Cogí mi magnífico móvil y busque en google “Narval”. La mitología inuit habla de una mujer que salió a cazar y fue arrastrada a las profundidades del mar convirtiéndose en narval. Su larga cabellera negra se enroscó en el cuerno dándole esa torsión en espiral propia de dicho animal. Aparecía una imagen de un grupo de esquimales, entre ellos una joven con el rostro rodeado con una capucha de piel blanca. ¡Eran sus rasgos! Me di cuenta que sus fisonomía étnica delataba que era esquimal o descendía de ellos. Me quedé dormido en el sofá lucubrando sobre los inuit y sus leyendas.

Al día siguiente ansiaba el instante de trabajar. A la hora precisa ya estaba en la nave. Volvieron a ponernos juntos a colocar cajas de botes de conservas. A penas cruzamos palabra, sólo los saludos de rigor. Pero ella fijó su racial mirada y me regaló una leve sonrisa con sus labios gruesos y rubicundos. Me sentí henchido de emoción.

Moviendo una de aquellas cajas un sonido extraño comenzó a zumbar. En una de las esquinas donde se apilaban las cajas había un panal. Alrededor se llenó de abejas y en un breve instante note varios picotazos en la cara y las manos. ¡Soy alérgico! No tardé en notar como el pulso se aceleraba y la respiración se me estaba volviendo fatigosa. Entré en pánico. Narval se acercó a mí y me dijo que me tranquilizara. Le describí nervioso que era otoño y no llevaba el autoinyectador de adrenalina y que si me empeoraba podía incluso perder el conocimiento.

Ella tomó mi mano y tirando me alejó del panal. Me sentó sobre un palé. Llevó su dedo índice a sus labios y me mandó callar. Yo notaba como cada vez me faltaba más el aire. Me estaba desencajando. Entonces, con mis ojos desorbitados, vi como Narval llevó su mano derecha y posó sus dedos índice y corazón sobre el tatuaje de su muñeca izquierda. A continuación posó sobre mi frente la palma de la mano izquierda. Noté como un hormigueo invadía mi cuerpo desde la cabeza. El pulso comenzó a ralentizarse. Mis pulmones se expandieron llenándose de aire fresco. Estaba perplejo, ¿Cómo lo había hecho?

Supongo que intuyó mi confusión. Volvimos a cruzar nuestras miradas y una nueva sonrisa apareció en su rostro.

- No me llaman Narval sólo por las leyendas de mi abuelo. Desciendo por parte de mi madre de los inuit. Mi abuelo fue un gran angakok en Alaska.
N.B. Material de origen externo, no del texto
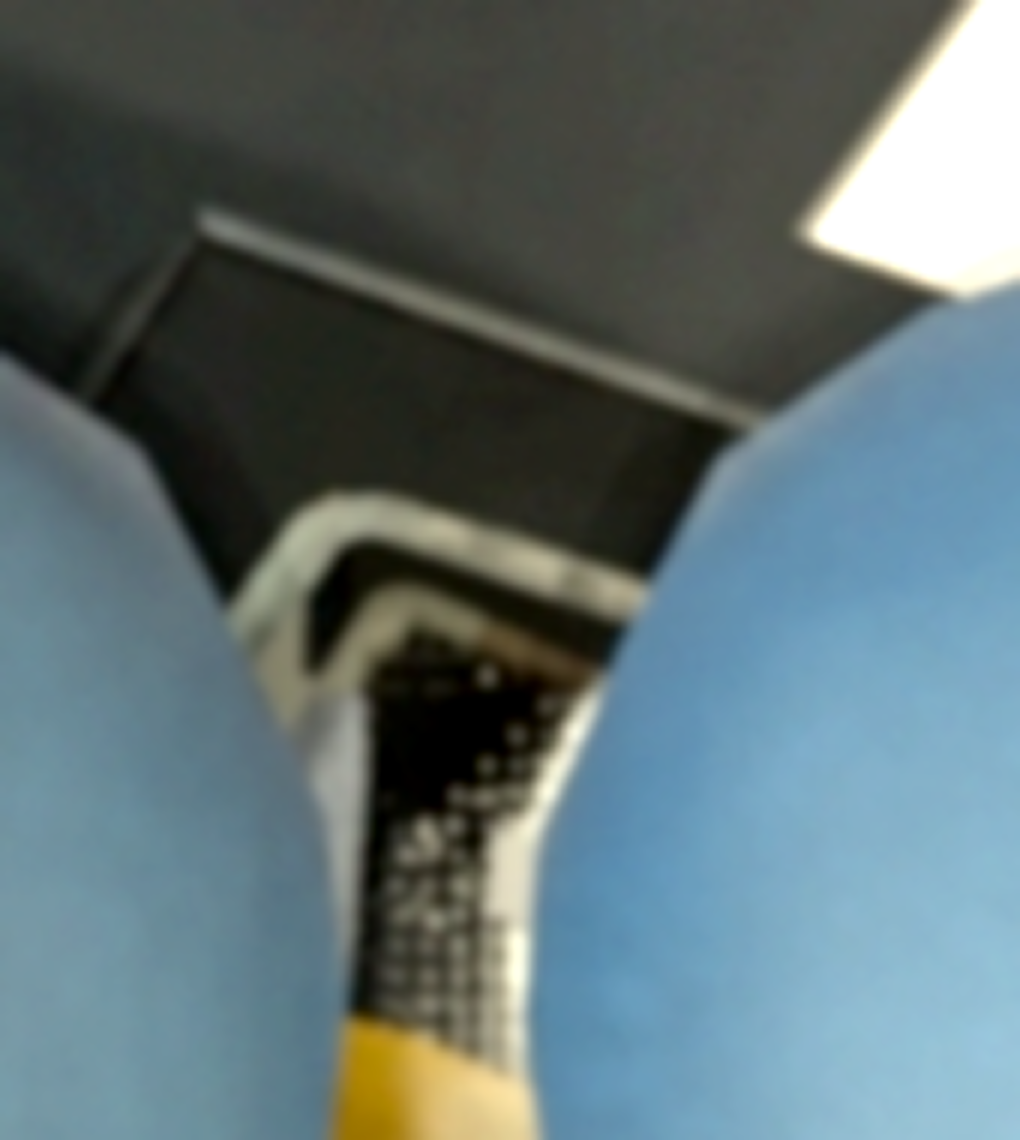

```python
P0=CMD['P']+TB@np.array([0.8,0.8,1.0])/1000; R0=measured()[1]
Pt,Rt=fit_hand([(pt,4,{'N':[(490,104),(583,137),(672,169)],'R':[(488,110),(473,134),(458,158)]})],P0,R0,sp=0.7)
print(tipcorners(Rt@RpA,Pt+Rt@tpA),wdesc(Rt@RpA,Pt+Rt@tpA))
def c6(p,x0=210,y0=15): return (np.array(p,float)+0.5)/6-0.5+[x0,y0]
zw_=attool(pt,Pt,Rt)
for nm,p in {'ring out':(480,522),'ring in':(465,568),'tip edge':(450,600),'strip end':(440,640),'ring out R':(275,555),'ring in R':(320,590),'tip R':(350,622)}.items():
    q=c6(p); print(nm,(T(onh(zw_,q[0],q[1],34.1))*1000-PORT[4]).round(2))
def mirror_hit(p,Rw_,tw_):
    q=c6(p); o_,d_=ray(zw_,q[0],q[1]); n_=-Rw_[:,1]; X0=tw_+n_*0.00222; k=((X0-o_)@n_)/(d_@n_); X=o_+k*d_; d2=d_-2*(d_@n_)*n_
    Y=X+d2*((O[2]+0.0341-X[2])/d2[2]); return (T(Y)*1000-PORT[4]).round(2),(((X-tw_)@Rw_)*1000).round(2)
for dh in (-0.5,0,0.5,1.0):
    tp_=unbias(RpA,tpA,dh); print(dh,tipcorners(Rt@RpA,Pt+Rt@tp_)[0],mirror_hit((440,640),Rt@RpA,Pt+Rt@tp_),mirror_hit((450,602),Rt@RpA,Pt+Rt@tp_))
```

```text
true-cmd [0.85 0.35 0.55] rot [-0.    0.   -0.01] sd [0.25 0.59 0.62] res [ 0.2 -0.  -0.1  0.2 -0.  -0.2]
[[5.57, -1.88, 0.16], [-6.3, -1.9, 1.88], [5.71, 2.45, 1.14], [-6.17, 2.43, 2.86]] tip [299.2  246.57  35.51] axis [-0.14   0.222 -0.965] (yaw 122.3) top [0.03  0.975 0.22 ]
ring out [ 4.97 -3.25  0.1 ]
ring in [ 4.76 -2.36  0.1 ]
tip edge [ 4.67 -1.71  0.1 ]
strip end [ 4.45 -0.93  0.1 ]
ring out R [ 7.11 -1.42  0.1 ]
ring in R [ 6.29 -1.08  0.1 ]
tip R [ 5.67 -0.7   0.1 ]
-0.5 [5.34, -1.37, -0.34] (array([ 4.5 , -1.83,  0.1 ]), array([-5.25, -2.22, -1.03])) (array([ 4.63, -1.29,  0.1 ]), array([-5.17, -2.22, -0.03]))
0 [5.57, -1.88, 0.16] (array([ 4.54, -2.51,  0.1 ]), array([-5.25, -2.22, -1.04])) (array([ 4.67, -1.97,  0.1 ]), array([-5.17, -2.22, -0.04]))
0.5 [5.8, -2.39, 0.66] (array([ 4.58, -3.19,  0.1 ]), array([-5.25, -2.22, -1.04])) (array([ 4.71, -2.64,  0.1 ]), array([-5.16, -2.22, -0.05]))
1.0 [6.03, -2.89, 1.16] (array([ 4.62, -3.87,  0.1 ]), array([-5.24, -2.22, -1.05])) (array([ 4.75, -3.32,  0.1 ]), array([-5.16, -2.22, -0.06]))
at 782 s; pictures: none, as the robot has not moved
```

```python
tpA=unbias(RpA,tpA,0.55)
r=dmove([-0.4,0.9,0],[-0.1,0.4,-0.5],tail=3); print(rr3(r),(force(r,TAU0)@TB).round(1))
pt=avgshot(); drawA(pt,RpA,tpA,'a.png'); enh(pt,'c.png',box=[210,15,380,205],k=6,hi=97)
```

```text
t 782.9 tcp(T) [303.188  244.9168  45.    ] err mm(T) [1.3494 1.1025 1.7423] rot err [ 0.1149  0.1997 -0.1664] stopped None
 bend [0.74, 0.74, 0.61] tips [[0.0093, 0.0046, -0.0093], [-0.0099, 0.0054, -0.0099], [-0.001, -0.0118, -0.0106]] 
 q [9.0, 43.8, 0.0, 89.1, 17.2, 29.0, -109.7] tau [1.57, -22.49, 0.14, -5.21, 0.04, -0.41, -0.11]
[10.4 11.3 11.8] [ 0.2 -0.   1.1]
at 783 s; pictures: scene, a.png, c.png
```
Desde pequeña él supo que había heredado sus poderes.

- ¿Qué es un angakok? —aún estaba confuso.

- Es, para que me entiendas, un chaman. Las mujeres inuit con dichos atributos nos llaman muktuk. Tengo la capacidad de curar ciertos sufrimientos humanos como la intoxicación. En la tradición esquimal se dice que el narval curaba los envenenamientos, de ahí el nombre que me otorgó el abuelo.

- Un placer haberte conocido muktuk y una magia que estuvieras a mi lado. — Tomé su mano, la acerqué a mis labios y besé su tatuaje.

Aquellos ojos rasgados, de pestañas espesas y campos de trigo verde y oro destilaron un brillo fulgente. Su tímida sonrisa estalló en una carcajada mientras su larga cabellera se balanceaba. Humedeció sus labios y sus palabras fueron un sereno ensayo.

- Querido Marcos creo que esto puede ser el inicio de una auténtica amistad. Aún no se sabe que océanos surcaremos. Tal vez cuando llegue el invierno con Qanik (nieve) percibiremos que melodía tararean nuestros corazones.